Another limitation is the relatively small sample size, even though this is the largest cohort of BRCA1/2 mutation carriers analyzed for this comparison. In matched analyses, we observed a hazard ratio of 1.25 (95% CI 0.336–4.655) for patients treated with neoadjuvant compared to those treated with adjuvant regimes. With the sample size and the observed proportions of deaths for both treatment groups, a two-sided test of whether the hazard ratio was one would achieve around 80% power at a 0.05 significance level when the study population hazard ratio is actually 3.89 (PASS 13 Power Analysis and Sample Size Software). It is anticipated that the power will decrease if the study population hazard ratio is smaller, which might not be detected due to the relatively small sample size and is a limitation of the study [23]. The matched analysis, however, found no statistically significant difference for overall survival or disease-free survival between the two groups of patients.

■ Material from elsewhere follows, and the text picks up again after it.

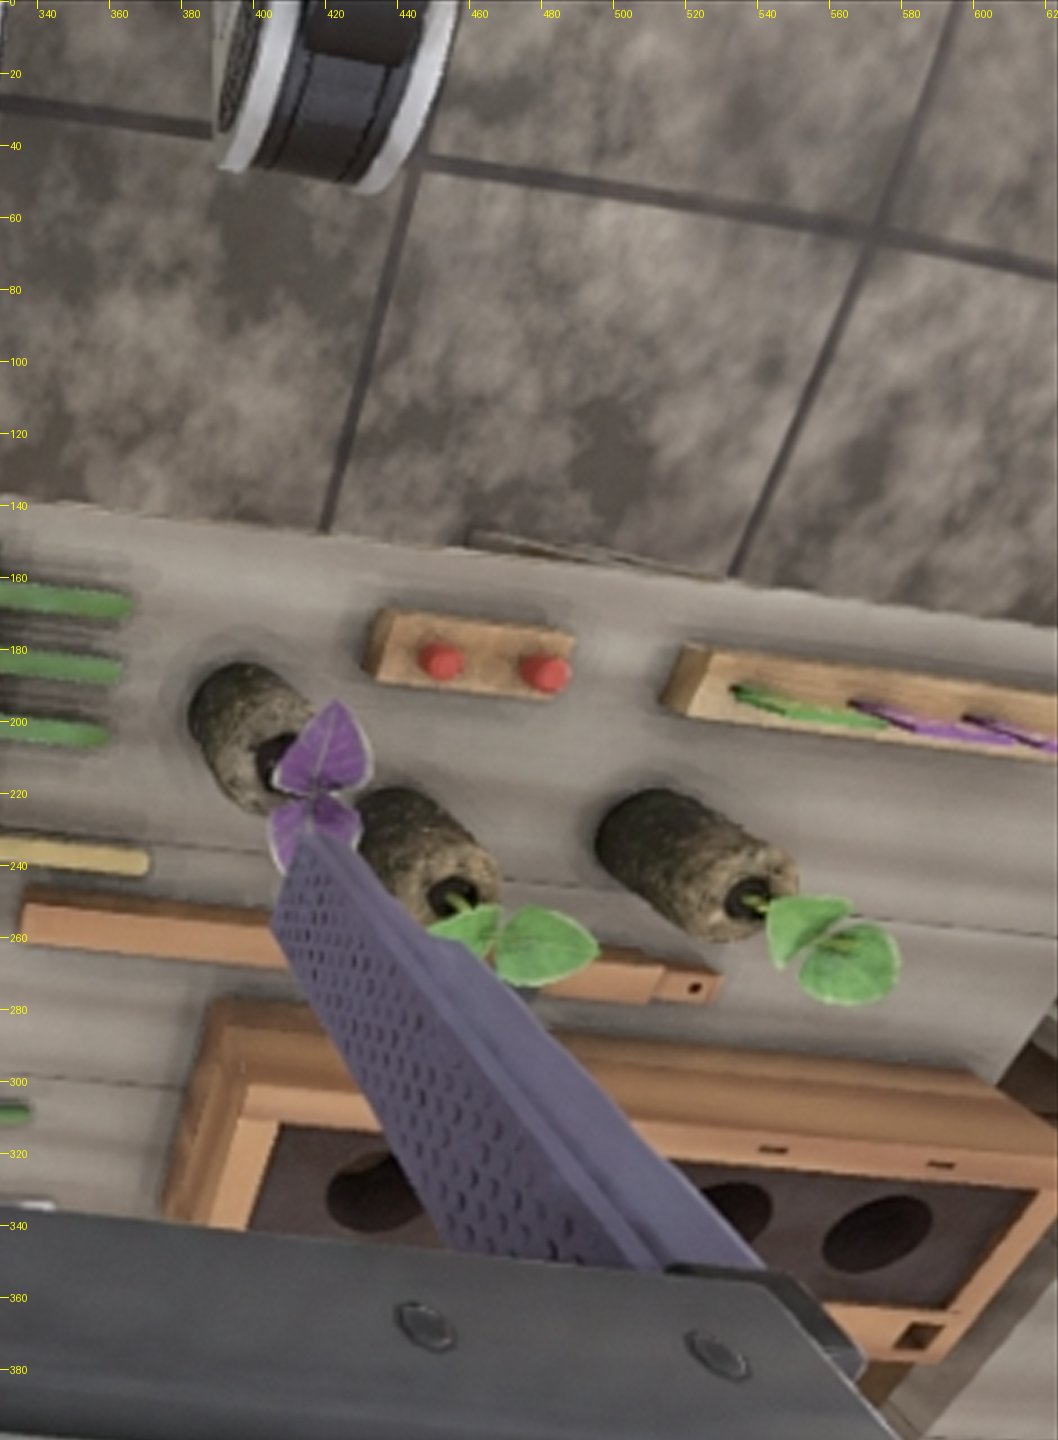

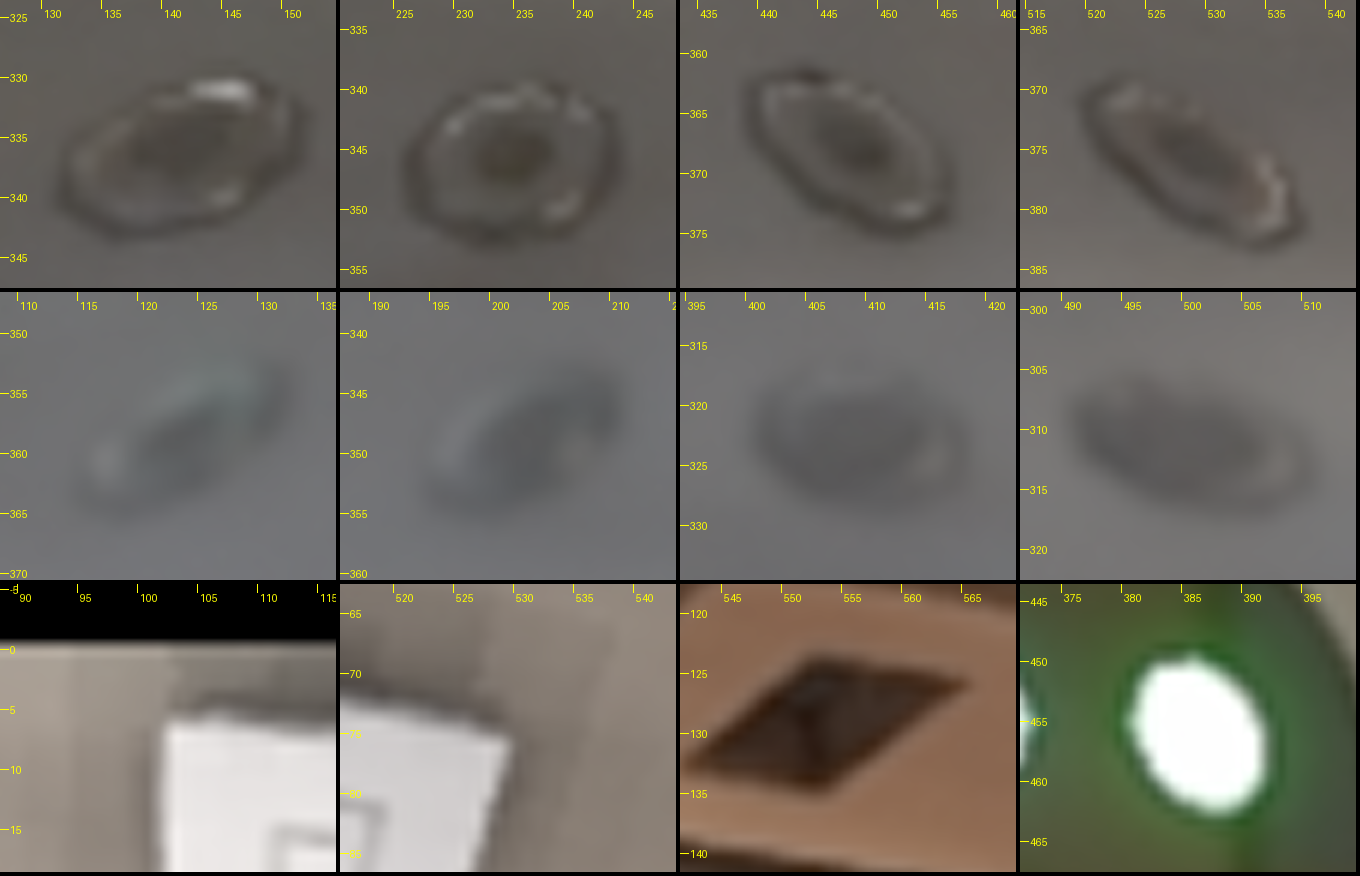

While these limitations may account for the lack of difference in outcomes between neoadjuvant and adjuvant, the most likely reason is that there is too little difference between timing of chemotherapy between the two approaches, especially when viewed in the context of the overall clinical course of primary breast cancer.

In conclusion, neoadjuvant versus adjuvant resulted in similar disease-free survival and overall survival among patients with stage I and II triple-negative breast cancer regardless of BRCA status, similar to the prior larger randomized controlled study. At this time, both adjuvant and neoadjuvant are viable options for this patient population. Further studies are needed to evaluate whether similar results are observed with newer agents, such as platinums, PARP inhibitors, and other targeted agents in patients with triple-negative breast cancer and BRCA germline mutations.